To come back to our earlier question, ‘What would Jesus do?’ He talked to the woman, treated her like she was worthy of his notice, and indeed gave her the greatest treasure he could, that is, telling her about the water that will never run out, the gift of eternal life. He respected her in spite of her status as an excluded member of her own society, and in spite of restrictions placed upon him by his own Jewish maleness.
Jesus gave the woman more – he gave her the confidence to go back to her community and tell them about him. Here was the woman who was avoiding the other women at the usual water-drawing time, going willingly to tell everyone about Jesus! She had a new confidence, because Jesus noticed her, treated her like a worthy person to share the greatest gift with.

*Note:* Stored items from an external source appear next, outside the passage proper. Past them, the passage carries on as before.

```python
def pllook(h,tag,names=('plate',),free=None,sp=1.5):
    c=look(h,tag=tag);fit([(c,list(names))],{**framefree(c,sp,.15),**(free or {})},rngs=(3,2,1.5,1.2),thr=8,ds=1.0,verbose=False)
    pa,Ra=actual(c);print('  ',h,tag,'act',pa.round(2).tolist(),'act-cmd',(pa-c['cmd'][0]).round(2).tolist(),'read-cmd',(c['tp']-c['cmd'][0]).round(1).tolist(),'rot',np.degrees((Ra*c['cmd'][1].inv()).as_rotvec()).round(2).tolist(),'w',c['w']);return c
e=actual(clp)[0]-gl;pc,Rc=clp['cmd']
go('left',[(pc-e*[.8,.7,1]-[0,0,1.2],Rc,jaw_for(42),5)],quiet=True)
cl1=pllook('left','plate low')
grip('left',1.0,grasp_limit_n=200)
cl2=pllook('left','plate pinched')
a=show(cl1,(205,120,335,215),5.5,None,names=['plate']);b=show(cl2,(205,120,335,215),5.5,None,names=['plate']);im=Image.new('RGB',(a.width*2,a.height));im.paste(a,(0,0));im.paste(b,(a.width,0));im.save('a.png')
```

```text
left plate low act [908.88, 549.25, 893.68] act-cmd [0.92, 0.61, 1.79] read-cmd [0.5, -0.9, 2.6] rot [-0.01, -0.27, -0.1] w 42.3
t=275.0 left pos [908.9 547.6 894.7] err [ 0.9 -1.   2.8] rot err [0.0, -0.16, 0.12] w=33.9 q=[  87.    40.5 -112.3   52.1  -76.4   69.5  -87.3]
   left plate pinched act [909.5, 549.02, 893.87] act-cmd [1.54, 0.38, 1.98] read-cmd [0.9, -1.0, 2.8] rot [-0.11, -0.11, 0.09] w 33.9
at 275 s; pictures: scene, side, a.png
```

While the woman is rounding up the others to see Jesus, the disciples return, and they urge him to eat,. Jesus then teaches them about his and their mission. and he says, cryptically, that “My food is to do the will of him who sent me and to complete his work.”
This is exactly what Jesus has been doing in speaking with the Samaritan woman at the well. But he needs to tell the disciples more. He needs to show them the path ahead for them. He uses a metaphor about reaping the fields.
“Do you not say, ‘Four months more, then comes the harvest’? But I tell you, look around you, and see how the fields are ripe for harvesting. The reaper is already receiving wages and is gathering fruit for eternal life, so that sower and reaper may rejoice together. For here the saying holds true, ‘One sows and another reaps.’ I sent you to reap that for which you did not labour. Others have laboured, and you have entered into their labour.” (John 4:35-38)
I can imagine the disciples scratching their heads at this, and taking some time to understand what Jesus means. Reaping where other shave sown? In the natural world that would be theft, wouldn’t it? It’s like taking someone’s peaches from their tree without permission. What then does Jesus mean by reaping? He means a gathering in, bringing to fruition. The seed is sown when people hear about the word of God, the life of Jesus. The seed is watered when there is more teaching, more experience of the Christian life. But just as a plant takes a while before it can produce fruit, so the Christian life can take a while to mature. Some of us are quick growers, like poppy plants, ready to bear seed within a short season. Others are like a pine tree that needs to grow for many years, buffeted by the winds of life, until we are finally ready to start bearing fruit.
Well, what does this mean for us? If we place ourselves at Jesus’ feet, listening like the disciples, we can take the same instructions.
‘I sent you to reap that for which you did not labour.’
We are all called to the work and the joy of welcoming people into the kingdom of heaven. That’s the scary bit isn’t it? Coming to church is easy compared to telling people about Jesus and asking them if they are ready to receive Christ. This is where the saying of St Francis of Assisi is so apt: Preach the gospel, if necessary, sue words”
If the events of a year ago have taught us anything, it must surely be that loving, all-inclusively, is the only way that our society can flourish. We must surely have learnt that there are no grounds for exclusion. Not race, religion, gender, sexuality, taste in music or clothes, how much money we have, how clever we are, which rugby team we support, anything. This week, I want you to look at your attitudes to all those you encounter. Bring them to God in prayer, ask God to show you if you have been less than loving in any encounter or attitude. Especially pray about those who challenge you the most.
And never forget that God loves you, and them, so very much.